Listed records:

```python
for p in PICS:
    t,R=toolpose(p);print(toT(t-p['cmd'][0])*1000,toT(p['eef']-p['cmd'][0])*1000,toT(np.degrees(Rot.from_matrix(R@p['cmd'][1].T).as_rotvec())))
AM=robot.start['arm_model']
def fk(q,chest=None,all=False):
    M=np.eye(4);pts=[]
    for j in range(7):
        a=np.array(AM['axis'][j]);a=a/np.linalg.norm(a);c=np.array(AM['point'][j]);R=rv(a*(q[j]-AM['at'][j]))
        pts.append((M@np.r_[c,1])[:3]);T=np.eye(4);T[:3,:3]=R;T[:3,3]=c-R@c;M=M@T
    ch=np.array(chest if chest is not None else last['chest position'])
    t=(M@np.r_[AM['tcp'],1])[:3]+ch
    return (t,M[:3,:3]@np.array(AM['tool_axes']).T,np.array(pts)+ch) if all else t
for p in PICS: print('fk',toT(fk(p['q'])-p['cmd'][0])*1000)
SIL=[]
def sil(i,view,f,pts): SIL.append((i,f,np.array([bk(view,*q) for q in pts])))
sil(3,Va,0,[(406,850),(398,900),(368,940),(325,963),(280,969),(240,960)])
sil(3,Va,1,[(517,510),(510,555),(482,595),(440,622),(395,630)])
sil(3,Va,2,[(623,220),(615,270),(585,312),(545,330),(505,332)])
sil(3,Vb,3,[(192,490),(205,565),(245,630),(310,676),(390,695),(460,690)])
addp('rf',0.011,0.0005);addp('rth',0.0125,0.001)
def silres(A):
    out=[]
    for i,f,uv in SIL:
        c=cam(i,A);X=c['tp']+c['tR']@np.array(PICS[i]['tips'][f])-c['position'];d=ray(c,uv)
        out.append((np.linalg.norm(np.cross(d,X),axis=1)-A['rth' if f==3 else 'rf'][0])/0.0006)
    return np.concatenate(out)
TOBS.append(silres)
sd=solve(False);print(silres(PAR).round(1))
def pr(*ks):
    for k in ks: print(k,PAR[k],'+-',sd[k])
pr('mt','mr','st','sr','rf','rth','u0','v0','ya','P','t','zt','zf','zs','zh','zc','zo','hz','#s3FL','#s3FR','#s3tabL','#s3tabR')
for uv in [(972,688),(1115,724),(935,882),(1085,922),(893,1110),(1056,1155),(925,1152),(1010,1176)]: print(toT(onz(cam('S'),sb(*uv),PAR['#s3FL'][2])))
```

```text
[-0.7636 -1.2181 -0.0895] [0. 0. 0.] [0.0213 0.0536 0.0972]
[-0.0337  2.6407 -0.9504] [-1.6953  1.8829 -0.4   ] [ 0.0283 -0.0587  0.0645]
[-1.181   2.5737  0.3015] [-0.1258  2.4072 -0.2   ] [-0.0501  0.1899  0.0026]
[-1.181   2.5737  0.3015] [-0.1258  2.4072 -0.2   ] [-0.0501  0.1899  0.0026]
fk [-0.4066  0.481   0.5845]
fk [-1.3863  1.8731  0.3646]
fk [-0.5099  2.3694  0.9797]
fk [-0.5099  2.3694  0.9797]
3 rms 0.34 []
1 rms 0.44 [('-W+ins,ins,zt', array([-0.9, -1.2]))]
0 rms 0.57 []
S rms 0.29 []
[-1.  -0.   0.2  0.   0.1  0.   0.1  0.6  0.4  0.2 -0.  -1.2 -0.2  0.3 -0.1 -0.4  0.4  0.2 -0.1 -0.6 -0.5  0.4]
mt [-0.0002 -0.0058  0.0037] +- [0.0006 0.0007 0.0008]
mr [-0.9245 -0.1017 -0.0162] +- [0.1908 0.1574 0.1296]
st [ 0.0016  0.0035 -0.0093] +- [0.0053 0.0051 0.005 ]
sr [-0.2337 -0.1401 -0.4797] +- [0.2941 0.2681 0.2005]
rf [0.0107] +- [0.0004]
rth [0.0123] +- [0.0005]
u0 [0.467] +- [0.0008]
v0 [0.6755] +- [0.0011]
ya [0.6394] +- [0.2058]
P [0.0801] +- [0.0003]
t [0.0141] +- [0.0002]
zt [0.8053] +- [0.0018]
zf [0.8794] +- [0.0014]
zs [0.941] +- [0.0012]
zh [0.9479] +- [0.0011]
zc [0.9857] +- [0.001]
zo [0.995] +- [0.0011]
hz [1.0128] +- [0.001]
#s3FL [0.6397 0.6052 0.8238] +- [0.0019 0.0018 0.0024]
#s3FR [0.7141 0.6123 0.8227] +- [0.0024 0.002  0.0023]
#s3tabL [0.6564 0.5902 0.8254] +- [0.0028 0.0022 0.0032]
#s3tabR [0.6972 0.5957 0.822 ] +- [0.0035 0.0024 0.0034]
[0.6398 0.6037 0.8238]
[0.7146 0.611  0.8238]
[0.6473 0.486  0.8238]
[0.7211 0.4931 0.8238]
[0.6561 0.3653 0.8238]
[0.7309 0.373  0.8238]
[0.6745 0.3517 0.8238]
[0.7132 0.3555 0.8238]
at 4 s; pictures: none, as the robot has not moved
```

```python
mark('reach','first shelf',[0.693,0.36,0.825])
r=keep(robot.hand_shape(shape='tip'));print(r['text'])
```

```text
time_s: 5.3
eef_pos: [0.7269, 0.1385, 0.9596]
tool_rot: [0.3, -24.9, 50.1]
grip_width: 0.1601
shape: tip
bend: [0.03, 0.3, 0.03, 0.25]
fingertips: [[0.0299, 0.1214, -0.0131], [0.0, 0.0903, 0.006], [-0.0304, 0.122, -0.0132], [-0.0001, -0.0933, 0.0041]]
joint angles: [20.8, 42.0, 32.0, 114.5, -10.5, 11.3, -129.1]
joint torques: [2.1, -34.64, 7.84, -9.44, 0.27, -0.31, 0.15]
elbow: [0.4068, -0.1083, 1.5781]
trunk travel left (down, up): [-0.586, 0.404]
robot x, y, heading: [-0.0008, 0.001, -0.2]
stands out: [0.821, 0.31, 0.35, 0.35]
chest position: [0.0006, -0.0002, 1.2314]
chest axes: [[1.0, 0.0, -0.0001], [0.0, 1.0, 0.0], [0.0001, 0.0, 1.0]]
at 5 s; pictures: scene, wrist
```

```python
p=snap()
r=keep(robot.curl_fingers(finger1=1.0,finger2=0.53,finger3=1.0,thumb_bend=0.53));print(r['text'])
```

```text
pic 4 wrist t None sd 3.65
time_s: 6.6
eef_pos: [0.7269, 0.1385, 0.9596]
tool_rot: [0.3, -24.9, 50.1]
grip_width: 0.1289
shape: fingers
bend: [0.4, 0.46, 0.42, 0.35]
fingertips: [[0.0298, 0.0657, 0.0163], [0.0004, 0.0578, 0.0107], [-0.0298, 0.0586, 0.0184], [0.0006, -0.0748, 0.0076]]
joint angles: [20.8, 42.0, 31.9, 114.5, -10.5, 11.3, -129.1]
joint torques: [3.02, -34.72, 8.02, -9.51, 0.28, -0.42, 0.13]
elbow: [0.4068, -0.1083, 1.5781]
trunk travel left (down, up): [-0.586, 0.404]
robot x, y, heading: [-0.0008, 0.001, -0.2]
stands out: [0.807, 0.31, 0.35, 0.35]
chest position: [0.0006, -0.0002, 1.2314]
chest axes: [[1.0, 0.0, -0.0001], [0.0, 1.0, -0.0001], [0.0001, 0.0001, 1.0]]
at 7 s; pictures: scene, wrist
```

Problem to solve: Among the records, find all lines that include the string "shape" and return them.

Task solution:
r=keep(robot.hand_shape(shape='tip'));print(r['text'])
shape: tip
shape: fingers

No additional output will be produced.